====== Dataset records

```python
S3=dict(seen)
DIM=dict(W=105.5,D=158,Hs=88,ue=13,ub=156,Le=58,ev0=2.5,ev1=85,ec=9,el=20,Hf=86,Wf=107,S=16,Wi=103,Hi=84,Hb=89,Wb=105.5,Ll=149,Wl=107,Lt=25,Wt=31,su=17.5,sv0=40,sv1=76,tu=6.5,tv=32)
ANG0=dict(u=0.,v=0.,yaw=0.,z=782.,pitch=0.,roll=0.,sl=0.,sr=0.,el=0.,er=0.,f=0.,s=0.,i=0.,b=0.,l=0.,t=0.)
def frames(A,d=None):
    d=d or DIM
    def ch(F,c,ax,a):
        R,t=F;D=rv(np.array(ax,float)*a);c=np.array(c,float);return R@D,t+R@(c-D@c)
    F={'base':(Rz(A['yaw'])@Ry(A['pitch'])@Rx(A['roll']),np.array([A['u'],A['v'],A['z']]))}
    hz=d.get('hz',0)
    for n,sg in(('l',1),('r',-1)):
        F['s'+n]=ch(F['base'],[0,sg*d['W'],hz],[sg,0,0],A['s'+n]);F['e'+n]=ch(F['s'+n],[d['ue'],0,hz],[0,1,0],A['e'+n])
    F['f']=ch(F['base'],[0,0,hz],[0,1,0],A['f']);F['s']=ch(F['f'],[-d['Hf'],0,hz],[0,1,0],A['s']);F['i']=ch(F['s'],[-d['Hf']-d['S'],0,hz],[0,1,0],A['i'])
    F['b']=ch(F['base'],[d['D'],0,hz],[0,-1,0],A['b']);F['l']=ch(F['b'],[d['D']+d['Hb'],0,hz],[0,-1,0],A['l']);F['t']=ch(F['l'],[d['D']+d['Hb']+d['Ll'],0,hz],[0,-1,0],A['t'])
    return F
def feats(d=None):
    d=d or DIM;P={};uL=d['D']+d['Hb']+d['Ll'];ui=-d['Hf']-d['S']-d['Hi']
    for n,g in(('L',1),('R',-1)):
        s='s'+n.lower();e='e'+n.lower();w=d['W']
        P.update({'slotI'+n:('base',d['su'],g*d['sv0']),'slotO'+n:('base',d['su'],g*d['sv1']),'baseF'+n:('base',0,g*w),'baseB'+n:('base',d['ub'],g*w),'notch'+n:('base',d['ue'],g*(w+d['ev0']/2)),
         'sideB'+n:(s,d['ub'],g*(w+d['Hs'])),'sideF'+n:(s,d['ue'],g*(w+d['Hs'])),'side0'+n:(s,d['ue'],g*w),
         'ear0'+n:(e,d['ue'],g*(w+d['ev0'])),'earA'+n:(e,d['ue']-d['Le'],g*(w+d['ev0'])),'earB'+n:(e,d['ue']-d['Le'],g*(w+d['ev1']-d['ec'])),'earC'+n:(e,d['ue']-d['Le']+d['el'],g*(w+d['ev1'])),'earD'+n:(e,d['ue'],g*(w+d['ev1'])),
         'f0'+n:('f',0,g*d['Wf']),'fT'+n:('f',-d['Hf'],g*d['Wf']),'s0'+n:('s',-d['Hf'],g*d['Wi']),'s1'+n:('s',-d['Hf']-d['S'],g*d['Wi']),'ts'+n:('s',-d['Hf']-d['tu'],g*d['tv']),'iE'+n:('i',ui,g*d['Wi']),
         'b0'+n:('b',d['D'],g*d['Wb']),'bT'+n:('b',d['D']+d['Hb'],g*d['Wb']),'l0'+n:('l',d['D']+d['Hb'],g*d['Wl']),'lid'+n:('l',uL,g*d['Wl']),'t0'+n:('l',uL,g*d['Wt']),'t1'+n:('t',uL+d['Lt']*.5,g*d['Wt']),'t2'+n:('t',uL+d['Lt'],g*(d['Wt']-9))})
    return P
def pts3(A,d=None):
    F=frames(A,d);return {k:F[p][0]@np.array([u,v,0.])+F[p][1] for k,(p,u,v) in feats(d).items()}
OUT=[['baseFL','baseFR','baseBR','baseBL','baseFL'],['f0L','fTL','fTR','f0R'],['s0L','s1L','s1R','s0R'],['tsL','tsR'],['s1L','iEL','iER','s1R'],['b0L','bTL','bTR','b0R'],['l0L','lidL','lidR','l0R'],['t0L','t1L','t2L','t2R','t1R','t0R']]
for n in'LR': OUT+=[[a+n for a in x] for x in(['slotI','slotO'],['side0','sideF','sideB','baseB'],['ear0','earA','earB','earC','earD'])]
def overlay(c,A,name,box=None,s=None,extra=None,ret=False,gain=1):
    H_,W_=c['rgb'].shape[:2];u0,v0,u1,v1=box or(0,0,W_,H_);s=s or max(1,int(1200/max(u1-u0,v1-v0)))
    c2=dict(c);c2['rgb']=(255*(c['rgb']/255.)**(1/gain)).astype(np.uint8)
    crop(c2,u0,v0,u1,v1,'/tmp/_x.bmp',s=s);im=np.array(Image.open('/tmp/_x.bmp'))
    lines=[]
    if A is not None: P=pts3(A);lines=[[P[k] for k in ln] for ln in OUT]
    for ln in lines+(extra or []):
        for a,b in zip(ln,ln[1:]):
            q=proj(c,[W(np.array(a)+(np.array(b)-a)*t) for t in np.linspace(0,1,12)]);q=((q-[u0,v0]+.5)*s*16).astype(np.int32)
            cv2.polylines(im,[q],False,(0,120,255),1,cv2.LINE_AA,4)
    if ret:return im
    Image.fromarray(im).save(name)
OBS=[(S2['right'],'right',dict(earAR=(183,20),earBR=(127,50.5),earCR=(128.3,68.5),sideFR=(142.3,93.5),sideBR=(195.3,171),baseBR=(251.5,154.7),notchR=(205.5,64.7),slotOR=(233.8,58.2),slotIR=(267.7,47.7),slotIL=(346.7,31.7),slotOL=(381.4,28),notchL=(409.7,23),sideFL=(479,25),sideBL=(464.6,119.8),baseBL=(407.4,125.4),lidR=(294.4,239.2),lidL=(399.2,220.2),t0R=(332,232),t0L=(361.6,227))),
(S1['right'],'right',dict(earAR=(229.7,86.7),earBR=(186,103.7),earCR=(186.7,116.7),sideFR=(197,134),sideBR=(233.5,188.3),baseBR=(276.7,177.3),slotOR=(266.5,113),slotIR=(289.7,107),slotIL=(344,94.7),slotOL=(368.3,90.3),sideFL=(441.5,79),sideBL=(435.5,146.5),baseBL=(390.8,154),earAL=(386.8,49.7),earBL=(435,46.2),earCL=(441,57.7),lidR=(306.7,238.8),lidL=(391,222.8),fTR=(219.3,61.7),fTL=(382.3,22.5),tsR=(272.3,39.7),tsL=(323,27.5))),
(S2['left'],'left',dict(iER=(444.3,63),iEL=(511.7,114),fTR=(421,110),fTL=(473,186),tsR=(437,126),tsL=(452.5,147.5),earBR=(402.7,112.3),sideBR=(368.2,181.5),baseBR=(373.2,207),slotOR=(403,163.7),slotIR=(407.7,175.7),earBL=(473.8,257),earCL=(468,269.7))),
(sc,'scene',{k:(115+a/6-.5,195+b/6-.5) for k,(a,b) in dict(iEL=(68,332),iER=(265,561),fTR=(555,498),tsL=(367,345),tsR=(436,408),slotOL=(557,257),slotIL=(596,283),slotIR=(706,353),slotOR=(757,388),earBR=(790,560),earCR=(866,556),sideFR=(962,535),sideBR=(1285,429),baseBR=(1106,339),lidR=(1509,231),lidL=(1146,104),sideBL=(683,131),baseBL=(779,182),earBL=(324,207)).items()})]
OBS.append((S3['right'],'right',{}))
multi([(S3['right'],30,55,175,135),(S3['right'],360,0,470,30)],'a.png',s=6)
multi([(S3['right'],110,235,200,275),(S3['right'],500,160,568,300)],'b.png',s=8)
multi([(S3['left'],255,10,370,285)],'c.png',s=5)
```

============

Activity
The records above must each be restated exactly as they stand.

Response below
```python
S3=dict(seen)
DIM=dict(W=105.5,D=158,Hs=88,ue=13,ub=156,Le=58,ev0=2.5,ev1=85,ec=9,el=20,Hf=86,Wf=107,S=16,Wi=103,Hi=84,Hb=89,Wb=105.5,Ll=149,Wl=107,Lt=25,Wt=31,su=17.5,sv0=40,sv1=76,tu=6.5,tv=32)
ANG0=dict(u=0.,v=0.,yaw=0.,z=782.,pitch=0.,roll=0.,sl=0.,sr=0.,el=0.,er=0.,f=0.,s=0.,i=0.,b=0.,l=0.,t=0.)
def frames(A,d=None):
    d=d or DIM
    def ch(F,c,ax,a):
        R,t=F;D=rv(np.array(ax,float)*a);c=np.array(c,float);return R@D,t+R@(c-D@c)
    F={'base':(Rz(A['yaw'])@Ry(A['pitch'])@Rx(A['roll']),np.array([A['u'],A['v'],A['z']]))}
    hz=d.get('hz',0)
    for n,sg in(('l',1),('r',-1)):
        F['s'+n]=ch(F['base'],[0,sg*d['W'],hz],[sg,0,0],A['s'+n]);F['e'+n]=ch(F['s'+n],[d['ue'],0,hz],[0,1,0],A['e'+n])
    F['f']=ch(F['base'],[0,0,hz],[0,1,0],A['f']);F['s']=ch(F['f'],[-d['Hf'],0,hz],[0,1,0],A['s']);F['i']=ch(F['s'],[-d['Hf']-d['S'],0,hz],[0,1,0],A['i'])
    F['b']=ch(F['base'],[d['D'],0,hz],[0,-1,0],A['b']);F['l']=ch(F['b'],[d['D']+d['Hb'],0,hz],[0,-1,0],A['l']);F['t']=ch(F['l'],[d['D']+d['Hb']+d['Ll'],0,hz],[0,-1,0],A['t'])
    return F
def feats(d=None):
    d=d or DIM;P={};uL=d['D']+d['Hb']+d['Ll'];ui=-d['Hf']-d['S']-d['Hi']
    for n,g in(('L',1),('R',-1)):
        s='s'+n.lower();e='e'+n.lower();w=d['W']
        P.update({'slotI'+n:('base',d['su'],g*d['sv0']),'slotO'+n:('base',d['su'],g*d['sv1']),'baseF'+n:('base',0,g*w),'baseB'+n:('base',d['ub'],g*w),'notch'+n:('base',d['ue'],g*(w+d['ev0']/2)),
         'sideB'+n:(s,d['ub'],g*(w+d['Hs'])),'sideF'+n:(s,d['ue'],g*(w+d['Hs'])),'side0'+n:(s,d['ue'],g*w),
         'ear0'+n:(e,d['ue'],g*(w+d['ev0'])),'earA'+n:(e,d['ue']-d['Le'],g*(w+d['ev0'])),'earB'+n:(e,d['ue']-d['Le'],g*(w+d['ev1']-d['ec'])),'earC'+n:(e,d['ue']-d['Le']+d['el'],g*(w+d['ev1'])),'earD'+n:(e,d['ue'],g*(w+d['ev1'])),
         'f0'+n:('f',0,g*d['Wf']),'fT'+n:('f',-d['Hf'],g*d['Wf']),'s0'+n:('s',-d['Hf'],g*d['Wi']),'s1'+n:('s',-d['Hf']-d['S'],g*d['Wi']),'ts'+n:('s',-d['Hf']-d['tu'],g*d['tv']),'iE'+n:('i',ui,g*d['Wi']),
         'b0'+n:('b',d['D'],g*d['Wb']),'bT'+n:('b',d['D']+d['Hb'],g*d['Wb']),'l0'+n:('l',d['D']+d['Hb'],g*d['Wl']),'lid'+n:('l',uL,g*d['Wl']),'t0'+n:('l',uL,g*d['Wt']),'t1'+n:('t',uL+d['Lt']*.5,g*d['Wt']),'t2'+n:('t',uL+d['Lt'],g*(d['Wt']-9))})
    return P
def pts3(A,d=None):
    F=frames(A,d);return {k:F[p][0]@np.array([u,v,0.])+F[p][1] for k,(p,u,v) in feats(d).items()}
OUT=[['baseFL','baseFR','baseBR','baseBL','baseFL'],['f0L','fTL','fTR','f0R'],['s0L','s1L','s1R','s0R'],['tsL','tsR'],['s1L','iEL','iER','s1R'],['b0L','bTL','bTR','b0R'],['l0L','lidL','lidR','l0R'],['t0L','t1L','t2L','t2R','t1R','t0R']]
for n in'LR': OUT+=[[a+n for a in x] for x in(['slotI','slotO'],['side0','sideF','sideB','baseB'],['ear0','earA','earB','earC','earD'])]
def overlay(c,A,name,box=None,s=None,extra=None,ret=False,gain=1):
    H_,W_=c['rgb'].shape[:2];u0,v0,u1,v1=box or(0,0,W_,H_);s=s or max(1,int(1200/max(u1-u0,v1-v0)))
    c2=dict(c);c2['rgb']=(255*(c['rgb']/255.)**(1/gain)).astype(np.uint8)
    crop(c2,u0,v0,u1,v1,'/tmp/_x.bmp',s=s);im=np.array(Image.open('/tmp/_x.bmp'))
    lines=[]
    if A is not None: P=pts3(A);lines=[[P[k] for k in ln] for ln in OUT]
    for ln in lines+(extra or []):
        for a,b in zip(ln,ln[1:]):
            q=proj(c,[W(np.array(a)+(np.array(b)-a)*t) for t in np.linspace(0,1,12)]);q=((q-[u0,v0]+.5)*s*16).astype(np.int32)
            cv2.polylines(im,[q],False,(0,120,255),1,cv2.LINE_AA,4)
    if ret:return im
    Image.fromarray(im).save(name)
OBS=[(S2['right'],'right',dict(earAR=(183,20),earBR=(127,50.5),earCR=(128.3,68.5),sideFR=(142.3,93.5),sideBR=(195.3,171),baseBR=(251.5,154.7),notchR=(205.5,64.7),slotOR=(233.8,58.2),slotIR=(267.7,47.7),slotIL=(346.7,31.7),slotOL=(381.4,28),notchL=(409.7,23),sideFL=(479,25),sideBL=(464.6,119.8),baseBL=(407.4,125.4),lidR=(294.4,239.2),lidL=(399.2,220.2),t0R=(332,232),t0L=(361.6,227))),
(S1['right'],'right',dict(earAR=(229.7,86.7),earBR=(186,103.7),earCR=(186.7,116.7),sideFR=(197,134),sideBR=(233.5,188.3),baseBR=(276.7,177.3),slotOR=(266.5,113),slotIR=(289.7,107),slotIL=(344,94.7),slotOL=(368.3,90.3),sideFL=(441.5,79),sideBL=(435.5,146.5),baseBL=(390.8,154),earAL=(386.8,49.7),earBL=(435,46.2),earCL=(441,57.7),lidR=(306.7,238.8),lidL=(391,222.8),fTR=(219.3,61.7),fTL=(382.3,22.5),tsR=(272.3,39.7),tsL=(323,27.5))),
(S2['left'],'left',dict(iER=(444.3,63),iEL=(511.7,114),fTR=(421,110),fTL=(473,186),tsR=(437,126),tsL=(452.5,147.5),earBR=(402.7,112.3),sideBR=(368.2,181.5),baseBR=(373.2,207),slotOR=(403,163.7),slotIR=(407.7,175.7),earBL=(473.8,257),earCL=(468,269.7))),
(sc,'scene',{k:(115+a/6-.5,195+b/6-.5) for k,(a,b) in dict(iEL=(68,332),iER=(265,561),fTR=(555,498),tsL=(367,345),tsR=(436,408),slotOL=(557,257),slotIL=(596,283),slotIR=(706,353),slotOR=(757,388),earBR=(790,560),earCR=(866,556),sideFR=(962,535),sideBR=(1285,429),baseBR=(1106,339),lidR=(1509,231),lidL=(1146,104),sideBL=(683,131),baseBL=(779,182),earBL=(324,207)).items()})]
OBS.append((S3['right'],'right',{}))
multi([(S3['right'],30,55,175,135),(S3['right'],360,0,470,30)],'a.png',s=6)
multi([(S3['right'],110,235,200,275),(S3['right'],500,160,568,300)],'b.png',s=8)
multi([(S3['left'],255,10,370,285)],'c.png',s=5)
```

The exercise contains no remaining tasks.